Final answer:
To construct a 98% confidence interval with a margin of error of no more than 7, the required sample size is 245 when rounded up to the nearest whole number.
Step-by-step explanation:
To determine the sample size needed for a 98% confidence interval with a margin of error of no more than 7 to estimate a proportion, we begin with the formula for the margin of error (E) associated with a proportion:
E = z * sqrt[(p_hat * (1 - p_hat)) / n]
Since we don't know the true population proportion, we use p_hat = 0.5 for the maximum variability, which gives the largest sample size. For a 98% confidence interval, we'd use the z-value associated with the middle 98% of a standard normal distribution, which is approximately 2.33 (z-value for a 99% confidence interval is 2.576, but for 98% it's a bit less).

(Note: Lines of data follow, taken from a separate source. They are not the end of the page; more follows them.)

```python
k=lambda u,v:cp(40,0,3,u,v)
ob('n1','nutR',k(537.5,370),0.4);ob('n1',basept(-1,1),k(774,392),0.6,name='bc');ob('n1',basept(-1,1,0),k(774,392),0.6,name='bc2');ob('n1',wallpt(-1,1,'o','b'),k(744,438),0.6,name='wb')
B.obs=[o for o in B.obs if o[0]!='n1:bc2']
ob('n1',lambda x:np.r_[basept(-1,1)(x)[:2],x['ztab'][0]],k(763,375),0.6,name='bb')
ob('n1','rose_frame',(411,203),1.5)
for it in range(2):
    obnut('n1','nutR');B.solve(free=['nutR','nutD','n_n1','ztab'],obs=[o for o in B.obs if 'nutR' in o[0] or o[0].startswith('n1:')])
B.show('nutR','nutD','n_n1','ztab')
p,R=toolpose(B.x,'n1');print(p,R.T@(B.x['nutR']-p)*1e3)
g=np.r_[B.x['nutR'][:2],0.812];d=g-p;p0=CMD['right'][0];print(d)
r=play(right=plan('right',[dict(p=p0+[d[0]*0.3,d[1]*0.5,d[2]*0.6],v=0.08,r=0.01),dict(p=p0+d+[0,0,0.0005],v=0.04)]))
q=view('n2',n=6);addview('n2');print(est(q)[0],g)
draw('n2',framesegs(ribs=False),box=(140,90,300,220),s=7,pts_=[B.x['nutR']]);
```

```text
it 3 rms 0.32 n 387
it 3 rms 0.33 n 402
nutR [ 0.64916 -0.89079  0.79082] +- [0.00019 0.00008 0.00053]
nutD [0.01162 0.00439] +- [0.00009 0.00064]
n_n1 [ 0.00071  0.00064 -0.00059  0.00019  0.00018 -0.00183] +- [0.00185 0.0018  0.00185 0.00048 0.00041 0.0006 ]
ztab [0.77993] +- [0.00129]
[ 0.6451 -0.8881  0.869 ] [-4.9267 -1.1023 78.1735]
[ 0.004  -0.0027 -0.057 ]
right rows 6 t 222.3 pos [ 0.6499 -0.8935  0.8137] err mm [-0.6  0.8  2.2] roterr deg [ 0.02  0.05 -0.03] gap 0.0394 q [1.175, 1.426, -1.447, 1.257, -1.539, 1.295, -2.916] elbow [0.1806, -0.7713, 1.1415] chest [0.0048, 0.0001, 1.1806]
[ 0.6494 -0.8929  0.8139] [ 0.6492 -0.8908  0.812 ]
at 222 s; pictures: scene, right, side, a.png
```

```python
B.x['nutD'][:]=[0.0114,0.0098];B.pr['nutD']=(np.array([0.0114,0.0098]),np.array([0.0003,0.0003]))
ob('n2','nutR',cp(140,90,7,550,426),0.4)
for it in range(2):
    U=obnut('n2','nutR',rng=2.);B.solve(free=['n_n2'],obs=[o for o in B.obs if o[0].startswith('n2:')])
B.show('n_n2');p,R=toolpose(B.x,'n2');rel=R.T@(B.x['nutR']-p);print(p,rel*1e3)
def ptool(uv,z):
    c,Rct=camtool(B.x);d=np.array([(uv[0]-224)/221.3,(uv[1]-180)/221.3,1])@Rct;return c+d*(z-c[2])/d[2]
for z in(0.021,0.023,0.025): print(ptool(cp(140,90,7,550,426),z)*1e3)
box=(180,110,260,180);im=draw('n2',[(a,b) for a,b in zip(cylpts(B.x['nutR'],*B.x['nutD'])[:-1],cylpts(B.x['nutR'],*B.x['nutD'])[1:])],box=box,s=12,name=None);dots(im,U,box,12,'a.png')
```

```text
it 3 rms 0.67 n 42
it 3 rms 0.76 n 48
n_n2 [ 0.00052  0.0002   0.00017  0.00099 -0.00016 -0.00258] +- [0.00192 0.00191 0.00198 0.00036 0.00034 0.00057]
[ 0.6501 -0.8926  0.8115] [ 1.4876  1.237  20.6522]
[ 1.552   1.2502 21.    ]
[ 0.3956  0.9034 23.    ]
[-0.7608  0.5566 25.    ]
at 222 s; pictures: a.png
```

Writing the formula in terms of the sample size (n) and solving for n:
n = (z^2 * p_hat * (1 - p_hat)) / E^2
Substitute the values (E = 0.07, z = 2.33, and p_hat = 0.5) into the equation:
n = (2.33^2 * 0.5 * (1 - 0.5)) / 0.07^2
Calculate and round up to the nearest whole number. After calculation, you will find that the required sample size is between 240 and 245. Rounding to the nearest whole number, the answer is in option D: 245.